How To Help Yourself In Insomnia

Insomnia

Are you the one who longs for a good sleep, who tosses and turns but sleep is far too away from your eyes. You are feeling tired but your mind doesn’t understands this and keeps on thinking and thinking. Sometimes these thoughts may be very trivial also. When you go to bed, you worry about how you are going to face the next day full of so many challenges without getting good sleep.

If your answer is yes then you are suffering from sleep disorder i.e. Insomnia. But feel relaxed because according to surveys 93% of urban Indians are experiencing this same problem in one way or the other. Either it’s difficult for them to fall asleep easily, or they are light sleepers and gets awakened up during midnight and then sleep just vanishes away.

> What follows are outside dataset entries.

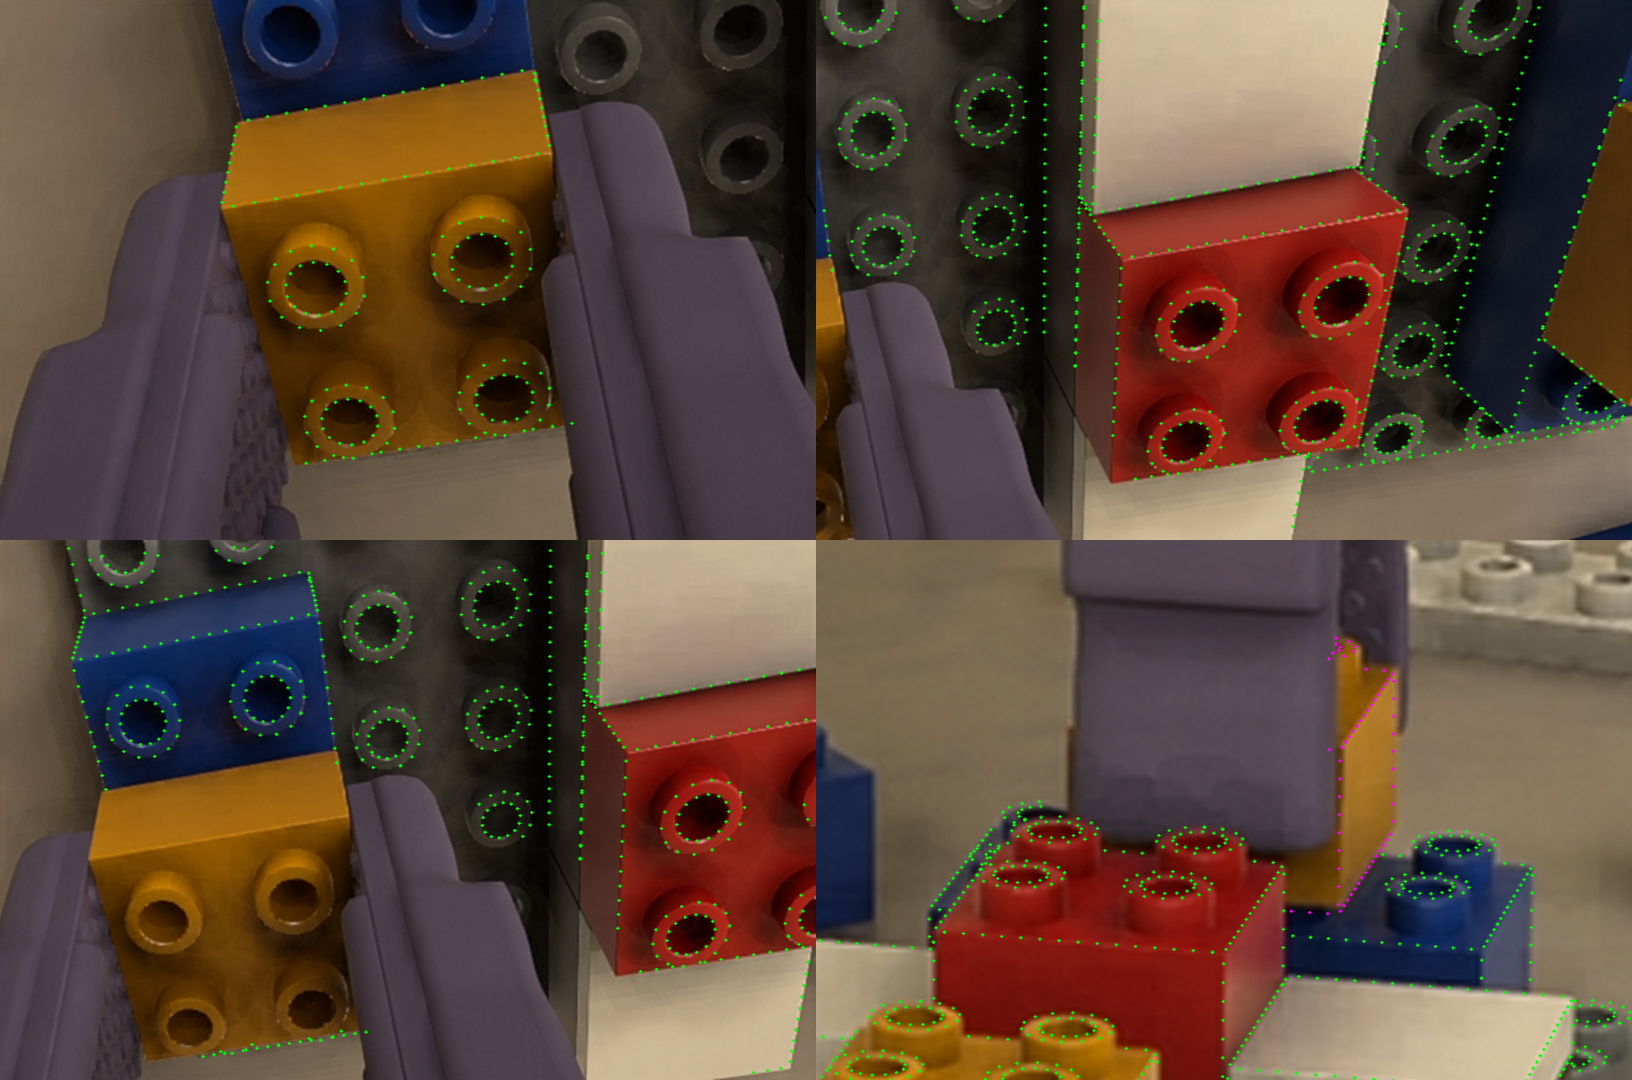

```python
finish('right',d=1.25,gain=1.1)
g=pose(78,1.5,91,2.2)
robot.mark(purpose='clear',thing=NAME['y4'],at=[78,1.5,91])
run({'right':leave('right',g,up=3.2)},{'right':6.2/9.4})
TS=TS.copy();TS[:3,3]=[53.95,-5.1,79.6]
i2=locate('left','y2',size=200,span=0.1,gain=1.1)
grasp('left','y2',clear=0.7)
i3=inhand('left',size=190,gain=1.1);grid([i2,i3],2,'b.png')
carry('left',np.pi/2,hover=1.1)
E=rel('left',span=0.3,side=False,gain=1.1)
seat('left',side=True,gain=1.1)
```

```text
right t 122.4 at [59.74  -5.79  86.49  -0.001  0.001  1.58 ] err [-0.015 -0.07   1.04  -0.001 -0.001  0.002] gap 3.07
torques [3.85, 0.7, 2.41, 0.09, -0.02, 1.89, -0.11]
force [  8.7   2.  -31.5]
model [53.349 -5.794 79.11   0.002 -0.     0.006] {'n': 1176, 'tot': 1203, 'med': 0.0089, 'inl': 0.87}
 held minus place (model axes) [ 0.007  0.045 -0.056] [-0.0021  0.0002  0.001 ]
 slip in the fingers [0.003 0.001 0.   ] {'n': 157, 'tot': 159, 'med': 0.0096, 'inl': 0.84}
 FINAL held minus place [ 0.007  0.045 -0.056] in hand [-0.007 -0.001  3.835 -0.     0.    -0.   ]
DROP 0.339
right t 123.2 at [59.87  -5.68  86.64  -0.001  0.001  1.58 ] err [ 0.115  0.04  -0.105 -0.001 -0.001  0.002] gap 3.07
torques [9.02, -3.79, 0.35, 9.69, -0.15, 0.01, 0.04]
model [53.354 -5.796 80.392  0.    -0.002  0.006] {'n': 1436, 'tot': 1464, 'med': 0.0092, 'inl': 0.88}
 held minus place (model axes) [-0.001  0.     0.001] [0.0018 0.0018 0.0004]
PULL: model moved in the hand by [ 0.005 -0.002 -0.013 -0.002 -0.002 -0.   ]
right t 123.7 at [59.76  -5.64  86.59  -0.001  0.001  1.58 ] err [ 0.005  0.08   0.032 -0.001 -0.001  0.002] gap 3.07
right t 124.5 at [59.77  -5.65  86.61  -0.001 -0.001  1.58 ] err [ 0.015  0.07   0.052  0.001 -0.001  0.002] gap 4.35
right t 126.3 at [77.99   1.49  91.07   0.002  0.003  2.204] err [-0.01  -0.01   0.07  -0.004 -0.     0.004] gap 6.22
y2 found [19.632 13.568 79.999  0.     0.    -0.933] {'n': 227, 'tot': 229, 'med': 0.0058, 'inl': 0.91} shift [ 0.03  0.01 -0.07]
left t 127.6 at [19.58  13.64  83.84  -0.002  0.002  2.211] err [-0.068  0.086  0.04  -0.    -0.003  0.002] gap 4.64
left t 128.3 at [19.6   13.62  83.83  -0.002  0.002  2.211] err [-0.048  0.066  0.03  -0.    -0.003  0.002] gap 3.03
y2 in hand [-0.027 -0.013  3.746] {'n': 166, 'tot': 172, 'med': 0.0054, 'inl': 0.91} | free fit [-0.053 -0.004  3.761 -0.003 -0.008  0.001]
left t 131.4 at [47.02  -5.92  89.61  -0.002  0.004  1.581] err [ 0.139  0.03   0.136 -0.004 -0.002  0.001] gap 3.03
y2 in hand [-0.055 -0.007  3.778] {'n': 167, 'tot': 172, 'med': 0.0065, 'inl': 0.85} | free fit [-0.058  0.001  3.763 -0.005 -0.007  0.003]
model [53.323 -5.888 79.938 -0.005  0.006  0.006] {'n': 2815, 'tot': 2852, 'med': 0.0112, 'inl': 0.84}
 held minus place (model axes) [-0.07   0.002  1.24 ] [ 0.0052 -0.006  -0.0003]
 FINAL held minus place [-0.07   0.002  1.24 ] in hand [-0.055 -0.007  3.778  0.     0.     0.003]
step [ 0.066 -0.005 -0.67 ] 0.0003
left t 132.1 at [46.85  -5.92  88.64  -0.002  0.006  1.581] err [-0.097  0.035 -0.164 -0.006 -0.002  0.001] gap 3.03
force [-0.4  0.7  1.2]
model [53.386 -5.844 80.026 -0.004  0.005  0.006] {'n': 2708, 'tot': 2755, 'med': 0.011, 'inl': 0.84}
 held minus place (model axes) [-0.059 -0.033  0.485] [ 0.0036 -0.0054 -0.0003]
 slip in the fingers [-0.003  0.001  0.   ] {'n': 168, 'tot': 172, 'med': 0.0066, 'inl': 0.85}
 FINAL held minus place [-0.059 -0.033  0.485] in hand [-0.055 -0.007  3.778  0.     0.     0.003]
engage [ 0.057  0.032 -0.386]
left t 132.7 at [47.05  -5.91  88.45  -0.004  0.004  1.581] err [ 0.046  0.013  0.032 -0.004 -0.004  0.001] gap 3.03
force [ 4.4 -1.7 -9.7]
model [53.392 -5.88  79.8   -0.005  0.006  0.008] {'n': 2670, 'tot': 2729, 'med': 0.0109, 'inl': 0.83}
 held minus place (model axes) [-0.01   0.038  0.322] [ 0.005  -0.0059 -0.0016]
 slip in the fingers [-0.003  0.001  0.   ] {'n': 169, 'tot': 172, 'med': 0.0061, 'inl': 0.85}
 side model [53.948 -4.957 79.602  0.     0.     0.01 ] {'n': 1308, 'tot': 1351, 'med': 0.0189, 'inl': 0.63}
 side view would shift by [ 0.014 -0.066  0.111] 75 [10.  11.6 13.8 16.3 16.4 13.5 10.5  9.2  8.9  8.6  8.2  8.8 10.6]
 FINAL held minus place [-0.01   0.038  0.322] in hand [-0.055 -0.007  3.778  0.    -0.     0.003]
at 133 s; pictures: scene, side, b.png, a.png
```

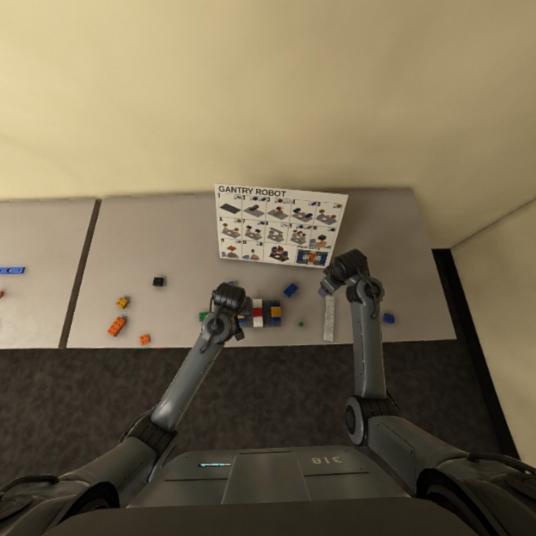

And then due to sleepless night comes the next day full of tiredness, headache, low concentration and irritability. All these after effects of sleepless night hampers your day time activities. Sometimes insomnia can also create havoc in your relationships with others. So it is very important to resolve this problem.

Roots Of The Problem:

To get completely cured of this problem, first it is necessary to reach the root of the problem. Insomniac person might be suffering from Primary or secondary insomnia. Secondary insomnia is caused due to some medical problems such as depression, cardio-vascular problem, cough-congested chest during night, prostrate problem, restless legs, some kind of pain or the worst due to sleep apnoea in which the patient suffers from automatic pauses in breathing.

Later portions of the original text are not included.